I said this to myself over and over while I was in school learning Chinese Medicine, “Persevere, keep trying, study some more, and figure it out!” My original interpretation of persevering was to yell at myself in order to motivate myself to study. This resulted in a tight jaw, tight neck, and tight intestines, along with long slow hours trying to simultaneously study and badger myself into focusing. So much fun!
Years later, I am still studying and learning Chinese Medicine. In the last few years, I have come to appreciate what it means to be involved in a “life long study.” Life long study does mean perseverance. But perseverance does not mean badgering oneself into studying. For something to hold my attention this long, I obviously have a genuine interest and curiosity in the topic. I can skip the badgering routine now.

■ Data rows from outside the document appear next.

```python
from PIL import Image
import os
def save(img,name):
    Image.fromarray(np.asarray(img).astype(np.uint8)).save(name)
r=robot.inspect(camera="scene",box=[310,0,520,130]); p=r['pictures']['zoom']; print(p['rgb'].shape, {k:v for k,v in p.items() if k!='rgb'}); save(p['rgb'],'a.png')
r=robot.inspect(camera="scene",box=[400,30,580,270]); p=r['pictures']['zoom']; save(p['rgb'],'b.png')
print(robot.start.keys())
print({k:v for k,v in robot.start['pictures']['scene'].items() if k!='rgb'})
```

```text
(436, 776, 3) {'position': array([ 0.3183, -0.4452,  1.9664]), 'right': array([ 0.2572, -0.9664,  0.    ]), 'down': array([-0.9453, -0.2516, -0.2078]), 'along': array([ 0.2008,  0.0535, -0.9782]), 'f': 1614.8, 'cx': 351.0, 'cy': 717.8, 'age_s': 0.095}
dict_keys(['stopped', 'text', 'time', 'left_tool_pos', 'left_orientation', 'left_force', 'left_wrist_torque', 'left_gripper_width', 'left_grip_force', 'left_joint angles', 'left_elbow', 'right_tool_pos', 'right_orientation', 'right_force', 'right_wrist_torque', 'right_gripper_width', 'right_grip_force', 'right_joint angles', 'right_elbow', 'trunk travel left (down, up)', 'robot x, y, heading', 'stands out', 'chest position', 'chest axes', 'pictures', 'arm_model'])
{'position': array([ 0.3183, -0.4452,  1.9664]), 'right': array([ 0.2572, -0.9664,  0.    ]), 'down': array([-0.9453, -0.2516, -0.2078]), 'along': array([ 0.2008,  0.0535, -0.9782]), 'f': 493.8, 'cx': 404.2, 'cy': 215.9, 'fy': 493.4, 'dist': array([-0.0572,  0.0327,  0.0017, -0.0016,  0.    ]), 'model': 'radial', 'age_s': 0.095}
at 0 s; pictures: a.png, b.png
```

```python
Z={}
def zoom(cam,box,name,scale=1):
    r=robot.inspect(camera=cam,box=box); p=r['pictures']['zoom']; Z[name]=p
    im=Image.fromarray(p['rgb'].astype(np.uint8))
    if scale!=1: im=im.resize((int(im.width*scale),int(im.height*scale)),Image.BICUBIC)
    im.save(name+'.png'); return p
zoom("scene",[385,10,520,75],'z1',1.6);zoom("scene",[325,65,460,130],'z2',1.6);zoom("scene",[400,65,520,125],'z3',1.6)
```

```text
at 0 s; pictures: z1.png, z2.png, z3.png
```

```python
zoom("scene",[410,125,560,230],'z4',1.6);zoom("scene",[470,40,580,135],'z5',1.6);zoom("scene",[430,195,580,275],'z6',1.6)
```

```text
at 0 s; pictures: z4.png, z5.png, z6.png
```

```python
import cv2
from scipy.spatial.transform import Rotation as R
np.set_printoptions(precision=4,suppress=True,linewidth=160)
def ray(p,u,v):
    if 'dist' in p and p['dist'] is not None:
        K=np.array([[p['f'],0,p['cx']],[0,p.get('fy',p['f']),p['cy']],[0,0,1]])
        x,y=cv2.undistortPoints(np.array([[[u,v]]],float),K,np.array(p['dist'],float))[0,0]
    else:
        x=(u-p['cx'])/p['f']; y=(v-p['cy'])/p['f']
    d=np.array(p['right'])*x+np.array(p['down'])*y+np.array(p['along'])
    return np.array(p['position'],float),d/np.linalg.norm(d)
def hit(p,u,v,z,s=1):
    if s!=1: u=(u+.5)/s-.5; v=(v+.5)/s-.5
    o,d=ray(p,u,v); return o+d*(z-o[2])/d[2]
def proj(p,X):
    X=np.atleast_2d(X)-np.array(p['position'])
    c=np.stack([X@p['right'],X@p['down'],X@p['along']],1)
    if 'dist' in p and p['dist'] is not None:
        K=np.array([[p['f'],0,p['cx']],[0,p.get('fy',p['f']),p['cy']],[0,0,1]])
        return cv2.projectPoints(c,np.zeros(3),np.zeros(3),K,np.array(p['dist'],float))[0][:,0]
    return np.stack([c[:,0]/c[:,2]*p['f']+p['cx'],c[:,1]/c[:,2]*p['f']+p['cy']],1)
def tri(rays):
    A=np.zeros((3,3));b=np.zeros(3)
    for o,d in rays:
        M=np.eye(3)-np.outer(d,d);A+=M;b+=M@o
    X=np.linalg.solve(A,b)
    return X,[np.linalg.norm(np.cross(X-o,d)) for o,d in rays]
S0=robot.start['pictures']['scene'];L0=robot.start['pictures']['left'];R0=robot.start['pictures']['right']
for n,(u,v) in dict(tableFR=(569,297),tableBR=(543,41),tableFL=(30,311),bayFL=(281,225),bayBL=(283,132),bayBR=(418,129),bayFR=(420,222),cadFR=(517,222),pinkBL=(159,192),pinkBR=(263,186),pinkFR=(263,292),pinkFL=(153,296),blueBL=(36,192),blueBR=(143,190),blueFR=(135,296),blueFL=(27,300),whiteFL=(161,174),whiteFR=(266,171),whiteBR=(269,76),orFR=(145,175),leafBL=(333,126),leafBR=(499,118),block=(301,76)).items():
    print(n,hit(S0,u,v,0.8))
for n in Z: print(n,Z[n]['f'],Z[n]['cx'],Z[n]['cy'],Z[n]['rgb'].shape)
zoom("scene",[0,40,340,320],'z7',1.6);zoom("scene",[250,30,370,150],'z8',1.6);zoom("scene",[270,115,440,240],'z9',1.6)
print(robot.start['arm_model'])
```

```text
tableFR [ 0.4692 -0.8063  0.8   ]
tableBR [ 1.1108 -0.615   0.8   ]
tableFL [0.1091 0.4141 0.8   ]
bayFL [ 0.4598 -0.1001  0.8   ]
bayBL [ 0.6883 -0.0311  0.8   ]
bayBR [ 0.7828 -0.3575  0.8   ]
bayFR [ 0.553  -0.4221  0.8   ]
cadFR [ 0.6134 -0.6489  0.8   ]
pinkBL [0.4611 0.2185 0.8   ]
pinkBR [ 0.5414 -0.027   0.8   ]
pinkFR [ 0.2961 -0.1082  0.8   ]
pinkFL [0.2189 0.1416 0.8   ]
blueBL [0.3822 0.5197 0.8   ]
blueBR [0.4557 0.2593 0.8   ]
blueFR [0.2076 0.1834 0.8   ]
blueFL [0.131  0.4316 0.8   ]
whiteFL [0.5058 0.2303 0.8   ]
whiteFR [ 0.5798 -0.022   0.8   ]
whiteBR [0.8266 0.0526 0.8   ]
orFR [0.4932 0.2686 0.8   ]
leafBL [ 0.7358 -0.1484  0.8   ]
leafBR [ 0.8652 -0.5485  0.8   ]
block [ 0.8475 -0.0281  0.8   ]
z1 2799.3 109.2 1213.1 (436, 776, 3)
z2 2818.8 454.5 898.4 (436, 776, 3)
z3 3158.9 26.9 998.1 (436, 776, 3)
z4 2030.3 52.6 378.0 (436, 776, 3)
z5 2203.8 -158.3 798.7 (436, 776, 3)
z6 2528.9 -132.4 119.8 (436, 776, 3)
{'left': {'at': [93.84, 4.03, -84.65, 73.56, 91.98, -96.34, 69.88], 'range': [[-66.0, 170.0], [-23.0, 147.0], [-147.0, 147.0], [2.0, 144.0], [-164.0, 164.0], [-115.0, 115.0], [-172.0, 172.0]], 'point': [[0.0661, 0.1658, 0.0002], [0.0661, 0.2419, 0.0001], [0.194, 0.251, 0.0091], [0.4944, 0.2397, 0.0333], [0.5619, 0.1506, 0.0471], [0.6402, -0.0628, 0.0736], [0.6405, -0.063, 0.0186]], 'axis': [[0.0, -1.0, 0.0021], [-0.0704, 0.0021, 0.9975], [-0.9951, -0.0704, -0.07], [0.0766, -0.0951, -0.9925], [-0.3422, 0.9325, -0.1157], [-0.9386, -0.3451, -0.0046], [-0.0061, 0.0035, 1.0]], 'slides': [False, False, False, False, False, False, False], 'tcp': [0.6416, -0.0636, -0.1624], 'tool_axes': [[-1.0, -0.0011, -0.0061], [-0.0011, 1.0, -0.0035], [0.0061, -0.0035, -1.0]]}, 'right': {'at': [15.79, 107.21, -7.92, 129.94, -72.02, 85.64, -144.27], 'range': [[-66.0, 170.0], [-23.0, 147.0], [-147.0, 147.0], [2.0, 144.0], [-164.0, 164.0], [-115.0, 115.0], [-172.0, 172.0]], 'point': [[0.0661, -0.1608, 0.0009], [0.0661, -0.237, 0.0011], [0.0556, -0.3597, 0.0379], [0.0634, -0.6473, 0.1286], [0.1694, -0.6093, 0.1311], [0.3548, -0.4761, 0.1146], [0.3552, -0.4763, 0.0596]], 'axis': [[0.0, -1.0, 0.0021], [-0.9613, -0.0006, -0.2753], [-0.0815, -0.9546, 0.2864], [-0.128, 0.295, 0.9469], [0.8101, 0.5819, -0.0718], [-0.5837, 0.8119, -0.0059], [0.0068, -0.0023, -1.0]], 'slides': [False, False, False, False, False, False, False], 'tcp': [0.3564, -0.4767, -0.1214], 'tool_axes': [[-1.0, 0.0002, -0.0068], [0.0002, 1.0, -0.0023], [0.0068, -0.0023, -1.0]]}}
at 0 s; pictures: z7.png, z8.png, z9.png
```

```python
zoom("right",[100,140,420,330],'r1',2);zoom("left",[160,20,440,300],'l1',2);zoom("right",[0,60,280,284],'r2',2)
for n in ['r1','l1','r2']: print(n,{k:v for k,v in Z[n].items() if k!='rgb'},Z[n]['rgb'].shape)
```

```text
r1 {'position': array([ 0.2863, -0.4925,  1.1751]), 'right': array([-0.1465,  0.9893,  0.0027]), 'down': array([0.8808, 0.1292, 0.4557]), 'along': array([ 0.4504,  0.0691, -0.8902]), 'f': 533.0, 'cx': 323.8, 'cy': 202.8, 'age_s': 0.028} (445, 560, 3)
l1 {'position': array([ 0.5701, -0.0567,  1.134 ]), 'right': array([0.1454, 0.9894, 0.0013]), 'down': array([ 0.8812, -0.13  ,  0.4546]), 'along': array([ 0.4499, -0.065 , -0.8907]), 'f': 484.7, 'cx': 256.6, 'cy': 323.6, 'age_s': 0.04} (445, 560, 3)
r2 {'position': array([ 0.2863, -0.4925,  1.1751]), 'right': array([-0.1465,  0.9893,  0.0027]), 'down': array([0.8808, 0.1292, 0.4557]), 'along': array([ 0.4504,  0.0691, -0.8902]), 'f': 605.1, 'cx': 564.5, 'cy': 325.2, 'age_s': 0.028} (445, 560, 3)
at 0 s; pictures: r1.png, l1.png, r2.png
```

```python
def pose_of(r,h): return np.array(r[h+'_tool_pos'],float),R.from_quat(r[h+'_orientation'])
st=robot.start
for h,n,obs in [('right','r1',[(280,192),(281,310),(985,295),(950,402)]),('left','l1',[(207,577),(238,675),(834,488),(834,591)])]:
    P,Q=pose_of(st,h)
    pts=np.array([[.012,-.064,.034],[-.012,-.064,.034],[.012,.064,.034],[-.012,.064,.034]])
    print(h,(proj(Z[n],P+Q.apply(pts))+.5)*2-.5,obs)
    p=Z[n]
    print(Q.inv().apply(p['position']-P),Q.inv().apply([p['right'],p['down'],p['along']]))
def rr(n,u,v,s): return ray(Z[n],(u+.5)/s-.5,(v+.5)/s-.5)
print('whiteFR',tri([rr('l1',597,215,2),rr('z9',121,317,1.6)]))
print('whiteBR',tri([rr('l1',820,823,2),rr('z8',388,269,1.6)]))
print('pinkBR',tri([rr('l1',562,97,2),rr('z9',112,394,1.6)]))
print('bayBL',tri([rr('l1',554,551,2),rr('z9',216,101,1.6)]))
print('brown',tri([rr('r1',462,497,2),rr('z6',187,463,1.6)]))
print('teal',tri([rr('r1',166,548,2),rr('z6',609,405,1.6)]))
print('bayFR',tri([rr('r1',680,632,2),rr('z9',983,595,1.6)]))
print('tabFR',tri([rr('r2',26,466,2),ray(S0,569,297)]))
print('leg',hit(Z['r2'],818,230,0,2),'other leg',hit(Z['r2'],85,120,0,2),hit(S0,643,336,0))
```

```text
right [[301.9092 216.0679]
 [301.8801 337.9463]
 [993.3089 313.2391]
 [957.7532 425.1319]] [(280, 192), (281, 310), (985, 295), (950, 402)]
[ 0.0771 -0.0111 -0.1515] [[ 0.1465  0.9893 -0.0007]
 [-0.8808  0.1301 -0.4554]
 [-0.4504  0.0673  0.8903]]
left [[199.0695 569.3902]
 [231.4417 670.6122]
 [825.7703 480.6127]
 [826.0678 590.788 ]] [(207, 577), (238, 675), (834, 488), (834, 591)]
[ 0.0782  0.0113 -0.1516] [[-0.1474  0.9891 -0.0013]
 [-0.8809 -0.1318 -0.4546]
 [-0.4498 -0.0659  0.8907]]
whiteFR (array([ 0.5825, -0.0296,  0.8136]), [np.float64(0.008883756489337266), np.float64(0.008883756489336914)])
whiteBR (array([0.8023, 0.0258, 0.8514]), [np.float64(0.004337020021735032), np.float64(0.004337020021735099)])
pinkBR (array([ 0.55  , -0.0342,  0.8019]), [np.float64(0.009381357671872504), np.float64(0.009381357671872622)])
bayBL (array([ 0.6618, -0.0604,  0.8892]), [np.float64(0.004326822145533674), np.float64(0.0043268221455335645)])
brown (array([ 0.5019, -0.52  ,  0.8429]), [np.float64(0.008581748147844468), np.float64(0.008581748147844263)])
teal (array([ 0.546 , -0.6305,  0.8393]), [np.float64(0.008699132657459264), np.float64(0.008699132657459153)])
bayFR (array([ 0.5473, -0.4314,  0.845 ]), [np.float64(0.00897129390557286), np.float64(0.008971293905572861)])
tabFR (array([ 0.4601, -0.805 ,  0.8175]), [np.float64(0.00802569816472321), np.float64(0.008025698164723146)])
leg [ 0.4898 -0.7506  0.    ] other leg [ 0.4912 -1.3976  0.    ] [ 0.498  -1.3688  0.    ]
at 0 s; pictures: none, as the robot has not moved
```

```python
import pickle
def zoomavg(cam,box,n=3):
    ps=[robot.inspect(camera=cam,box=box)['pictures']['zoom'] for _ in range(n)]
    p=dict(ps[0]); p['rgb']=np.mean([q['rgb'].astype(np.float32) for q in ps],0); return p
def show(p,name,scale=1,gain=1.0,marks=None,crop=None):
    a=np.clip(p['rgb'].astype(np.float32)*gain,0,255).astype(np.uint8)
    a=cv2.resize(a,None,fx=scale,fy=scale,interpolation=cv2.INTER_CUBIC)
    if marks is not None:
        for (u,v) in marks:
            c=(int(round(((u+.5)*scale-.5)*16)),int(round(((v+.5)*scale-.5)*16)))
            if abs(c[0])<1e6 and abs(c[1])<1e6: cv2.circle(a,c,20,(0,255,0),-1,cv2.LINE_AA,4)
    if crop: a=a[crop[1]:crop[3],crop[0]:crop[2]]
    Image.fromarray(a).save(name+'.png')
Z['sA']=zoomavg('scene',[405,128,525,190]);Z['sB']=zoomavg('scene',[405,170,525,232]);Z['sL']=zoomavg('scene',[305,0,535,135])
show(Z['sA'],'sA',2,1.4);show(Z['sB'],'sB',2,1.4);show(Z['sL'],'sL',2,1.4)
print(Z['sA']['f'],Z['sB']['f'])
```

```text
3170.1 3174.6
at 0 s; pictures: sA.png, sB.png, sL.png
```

Chinese Medicine is an interesting topic. There are so many layers, perspectives, opinions and methods regarding Chinese Medicine, that finding what really is my interest within this vast framework has taken many years.
Here is what I have come to so far: Nature, Tao, Qi.
As an ancient (at least 5,000 years) medicine, Chinese Medicine was born from people who lived more directly with Nature than I do. “Back then,” people were seen as obvious manifestations of and important parts of Nature. The macrocosm (the Universe) was known as a reflection within every human being. So, to know ourselves was to know the Universe. To know the Universe was to know ourselves. To the know trees, rocks, streams, air, birds, flowers, seasons, Sun and Moon, wind, cold, heat, shadows and bright spots in Nature was the same as knowing the composition and flow of a person made up of body, mind, and spirit.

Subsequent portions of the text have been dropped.